Франц умолк. Я извинилась и заверила его, что такой пошлятины еще в жизни не говорила, — если я не ошибаюсь, на тот момент это вполне соответствовало действительности.

С другой стороны провода некоторое время ничего не было слышно, кроме причмокиванья губ возле телефонной мембраны, а потом Франц сообщил, что биограф Адриана считал этот вал, эту стену, границей между римлянами и варварами.

Мы помолчали еще на полфунта или даже на целый английский фунт, а потом Франц пообещал, что позвонит еще. Я спросила, когда именно, а он сказал, что в ближайшие дни. Положил трубку и исчез за словом «Ньюкасл».

Ньюкасл-апон-Тайн расположен у восточного конца Адрианова вала, Карлайл — у западного. Наиболее крупные населенные пункты между ними носят названия Корбридж, Хексем, Хейдон-Бридж, Холтуисл и Брэмптон. В путеводителе я нашла под рубрикой «Ньюкасл» семь гостиниц. Выписала номера телефонов и положила листок рядом с аппаратом. Я не знала, что хочу сказать Францу. Только знала, что в его глазах я — варварка. За одну-единственную фразу он записал меня в варвары, от которых такие цивилизованные римляне, как Франц и его жена, вынуждены отгораживаться стеной.

Даже опасность в неподходящую минуту ворваться телефонным звонком в семейный гостиничный номер не перевесила стремления немедленно разъяснить Францу его ошибку и сообщить, что я вовсе не варварка. Мысль о том, что он, раздраженный нашим разговором, особенно рад будет признать в учительнице Перленберг на крошечных ножках истинную спутницу своей цивилизованности, поскольку о любви ко мне, варварке, он уже начинает сокрушаться как о временном ослеплении, — эта мысль помешала мне осознать всю глупость моего плана. Первые две гостиницы я пропустила, они слишком дорогие. А в Англию я не звонила еще никогда. Непривычно воркующий двойной гудок обнадеживал, как некий пароль. Я уже близко к Францу! Женский голос что-то произнес, но разобрать мне удалось лишь последних два слога, в которые полнозвучно влился смысл всего предыдущего:

— …help you?

— Excuse me, I want to speak to Mr. …

Эту фразу я выписала на бумажку рядом с телефонными номерами.

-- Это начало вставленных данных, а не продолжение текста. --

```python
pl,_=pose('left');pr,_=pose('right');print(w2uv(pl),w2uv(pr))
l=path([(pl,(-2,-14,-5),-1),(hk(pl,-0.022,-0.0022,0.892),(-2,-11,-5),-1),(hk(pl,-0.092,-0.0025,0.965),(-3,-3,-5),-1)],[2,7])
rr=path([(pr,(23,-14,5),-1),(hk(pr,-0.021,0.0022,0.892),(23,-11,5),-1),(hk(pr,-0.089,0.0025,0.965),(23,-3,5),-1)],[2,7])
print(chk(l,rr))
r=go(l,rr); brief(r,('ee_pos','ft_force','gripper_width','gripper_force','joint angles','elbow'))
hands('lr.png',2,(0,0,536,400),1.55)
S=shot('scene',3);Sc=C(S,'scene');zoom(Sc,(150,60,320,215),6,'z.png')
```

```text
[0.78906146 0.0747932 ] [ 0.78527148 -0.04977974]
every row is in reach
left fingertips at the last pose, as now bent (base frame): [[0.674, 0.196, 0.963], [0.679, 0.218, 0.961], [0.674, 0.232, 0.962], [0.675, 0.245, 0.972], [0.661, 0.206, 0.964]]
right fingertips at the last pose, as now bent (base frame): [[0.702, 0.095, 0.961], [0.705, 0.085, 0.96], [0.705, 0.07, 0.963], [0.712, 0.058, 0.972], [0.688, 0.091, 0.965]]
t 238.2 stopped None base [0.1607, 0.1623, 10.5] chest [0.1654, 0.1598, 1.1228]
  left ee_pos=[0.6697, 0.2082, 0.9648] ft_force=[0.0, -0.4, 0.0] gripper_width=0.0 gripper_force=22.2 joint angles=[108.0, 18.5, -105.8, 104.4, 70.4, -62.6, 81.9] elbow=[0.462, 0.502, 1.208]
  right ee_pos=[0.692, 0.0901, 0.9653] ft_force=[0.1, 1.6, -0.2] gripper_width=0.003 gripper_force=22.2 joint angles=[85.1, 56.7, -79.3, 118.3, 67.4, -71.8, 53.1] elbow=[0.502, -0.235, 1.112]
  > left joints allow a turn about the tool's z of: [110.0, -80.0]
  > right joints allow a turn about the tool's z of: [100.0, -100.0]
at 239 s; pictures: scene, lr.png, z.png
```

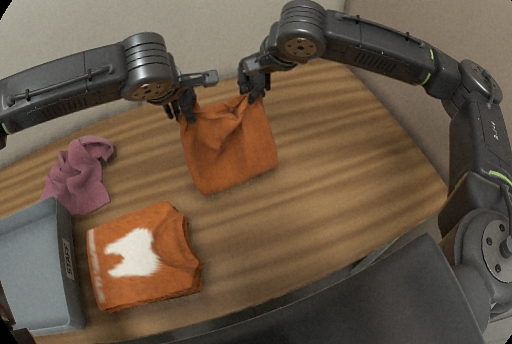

После паузы, когда за глухим цоканьем компьютерных клавиш я жадно пыталась расслышать фоновые шумы ньюкаслского гостиничного холла, мне было произнесено нечто английски-любезное, из чего я по оттенку сожаления в голосе и словам «sorry» и «not» сделала вывод об отсутствии Франца.

Каждая новая неудача разжигала ту страсть, с какой я его искала. Я должна высказать ему эти слова: я — не варварка. Франц недоступен, я — отверженная, так считает Франц, хотя именно ему и только ему я принадлежу, — это вытесняло все прочие мысли, оставляя лишь адское чувство потерянности.

Мне было лет семь или восемь, когда родители как-то пошли на день рождения, а меня в наказание за неубранную комнату оставили дома одну. Заперли в квартире на ключ, и я по сей день спрашиваю себя, как это они не побоялись, что я задумаю вырваться из плена и выпрыгну в окно. Мы жили на четвертом этаже. Я орала, я рыдала, я едва не задохнулась в рыданиях, сотрясавших тело. Легла у входной двери и ревом оповещала лестничную клетку о своем одиночестве через прорезь для почты. Вернувшись поздно вечером домой, родители обнаружили меня спящей у двери.